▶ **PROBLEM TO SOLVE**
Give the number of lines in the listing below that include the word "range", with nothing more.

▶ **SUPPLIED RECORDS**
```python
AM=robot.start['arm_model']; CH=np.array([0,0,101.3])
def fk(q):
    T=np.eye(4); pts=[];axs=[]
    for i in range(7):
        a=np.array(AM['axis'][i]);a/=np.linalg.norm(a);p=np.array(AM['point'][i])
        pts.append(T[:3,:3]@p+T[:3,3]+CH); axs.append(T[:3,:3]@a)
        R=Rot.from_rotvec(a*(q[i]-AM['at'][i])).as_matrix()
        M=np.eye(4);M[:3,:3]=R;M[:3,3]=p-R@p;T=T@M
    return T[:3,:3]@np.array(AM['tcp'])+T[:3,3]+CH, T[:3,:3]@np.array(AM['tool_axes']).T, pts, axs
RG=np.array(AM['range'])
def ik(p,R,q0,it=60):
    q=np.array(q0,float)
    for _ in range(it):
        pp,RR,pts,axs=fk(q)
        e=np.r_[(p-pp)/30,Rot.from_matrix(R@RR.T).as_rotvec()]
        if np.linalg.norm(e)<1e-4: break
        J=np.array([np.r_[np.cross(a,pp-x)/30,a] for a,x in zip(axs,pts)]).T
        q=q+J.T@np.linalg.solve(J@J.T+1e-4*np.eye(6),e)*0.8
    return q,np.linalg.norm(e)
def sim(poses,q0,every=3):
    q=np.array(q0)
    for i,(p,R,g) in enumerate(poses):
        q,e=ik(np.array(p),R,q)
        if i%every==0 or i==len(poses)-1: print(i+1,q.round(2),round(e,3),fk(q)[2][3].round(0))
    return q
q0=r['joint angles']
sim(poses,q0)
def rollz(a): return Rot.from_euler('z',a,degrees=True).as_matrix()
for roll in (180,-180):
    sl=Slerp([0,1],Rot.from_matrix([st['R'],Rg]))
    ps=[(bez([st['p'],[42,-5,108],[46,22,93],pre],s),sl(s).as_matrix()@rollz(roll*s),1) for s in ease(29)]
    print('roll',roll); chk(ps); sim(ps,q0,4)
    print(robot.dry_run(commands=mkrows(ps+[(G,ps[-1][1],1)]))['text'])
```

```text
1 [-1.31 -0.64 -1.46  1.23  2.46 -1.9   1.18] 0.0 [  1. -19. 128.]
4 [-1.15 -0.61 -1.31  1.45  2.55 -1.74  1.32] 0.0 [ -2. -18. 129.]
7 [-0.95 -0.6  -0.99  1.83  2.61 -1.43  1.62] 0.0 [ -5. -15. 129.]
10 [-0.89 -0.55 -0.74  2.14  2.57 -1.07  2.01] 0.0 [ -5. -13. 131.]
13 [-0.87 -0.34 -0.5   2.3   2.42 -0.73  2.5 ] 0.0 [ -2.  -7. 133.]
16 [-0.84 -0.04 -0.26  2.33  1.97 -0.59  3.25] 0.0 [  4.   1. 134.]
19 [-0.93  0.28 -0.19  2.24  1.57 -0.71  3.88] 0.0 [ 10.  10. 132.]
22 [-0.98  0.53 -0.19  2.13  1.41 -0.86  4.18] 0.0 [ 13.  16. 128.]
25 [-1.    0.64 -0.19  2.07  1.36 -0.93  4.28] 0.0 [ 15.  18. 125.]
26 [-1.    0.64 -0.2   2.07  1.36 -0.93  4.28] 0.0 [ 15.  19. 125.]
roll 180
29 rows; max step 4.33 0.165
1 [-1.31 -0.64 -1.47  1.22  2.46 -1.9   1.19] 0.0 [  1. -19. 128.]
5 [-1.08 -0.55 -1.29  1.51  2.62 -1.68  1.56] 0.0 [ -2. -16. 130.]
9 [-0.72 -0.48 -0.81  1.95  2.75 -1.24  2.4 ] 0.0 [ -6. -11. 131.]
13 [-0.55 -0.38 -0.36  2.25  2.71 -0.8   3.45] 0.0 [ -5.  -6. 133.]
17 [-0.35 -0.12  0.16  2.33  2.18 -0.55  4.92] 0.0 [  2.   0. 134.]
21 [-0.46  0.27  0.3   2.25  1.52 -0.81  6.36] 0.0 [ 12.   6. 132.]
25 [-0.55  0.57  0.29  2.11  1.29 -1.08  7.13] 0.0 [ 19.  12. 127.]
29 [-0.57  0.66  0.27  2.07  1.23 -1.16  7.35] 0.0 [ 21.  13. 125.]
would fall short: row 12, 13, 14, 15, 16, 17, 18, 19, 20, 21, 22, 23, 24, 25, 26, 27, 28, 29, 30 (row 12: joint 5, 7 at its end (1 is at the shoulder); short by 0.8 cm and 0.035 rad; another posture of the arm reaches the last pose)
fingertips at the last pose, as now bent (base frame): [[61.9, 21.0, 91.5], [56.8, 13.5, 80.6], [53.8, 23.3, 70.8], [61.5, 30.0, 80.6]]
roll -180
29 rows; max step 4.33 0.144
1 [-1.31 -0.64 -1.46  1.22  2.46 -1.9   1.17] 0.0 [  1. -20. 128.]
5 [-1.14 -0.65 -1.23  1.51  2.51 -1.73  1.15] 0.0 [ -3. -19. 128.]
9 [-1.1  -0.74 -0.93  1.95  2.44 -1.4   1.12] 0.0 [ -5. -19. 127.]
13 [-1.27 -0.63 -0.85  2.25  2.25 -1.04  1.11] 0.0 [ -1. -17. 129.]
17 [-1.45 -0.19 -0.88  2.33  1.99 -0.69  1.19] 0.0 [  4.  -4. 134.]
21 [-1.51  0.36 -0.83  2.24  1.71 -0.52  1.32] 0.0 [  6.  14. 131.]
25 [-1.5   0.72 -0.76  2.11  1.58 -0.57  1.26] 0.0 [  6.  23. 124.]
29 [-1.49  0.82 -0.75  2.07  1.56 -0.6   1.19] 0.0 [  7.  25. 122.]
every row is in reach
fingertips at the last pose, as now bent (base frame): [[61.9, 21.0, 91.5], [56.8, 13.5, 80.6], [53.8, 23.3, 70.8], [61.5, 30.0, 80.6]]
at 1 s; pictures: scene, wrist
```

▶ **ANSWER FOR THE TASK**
3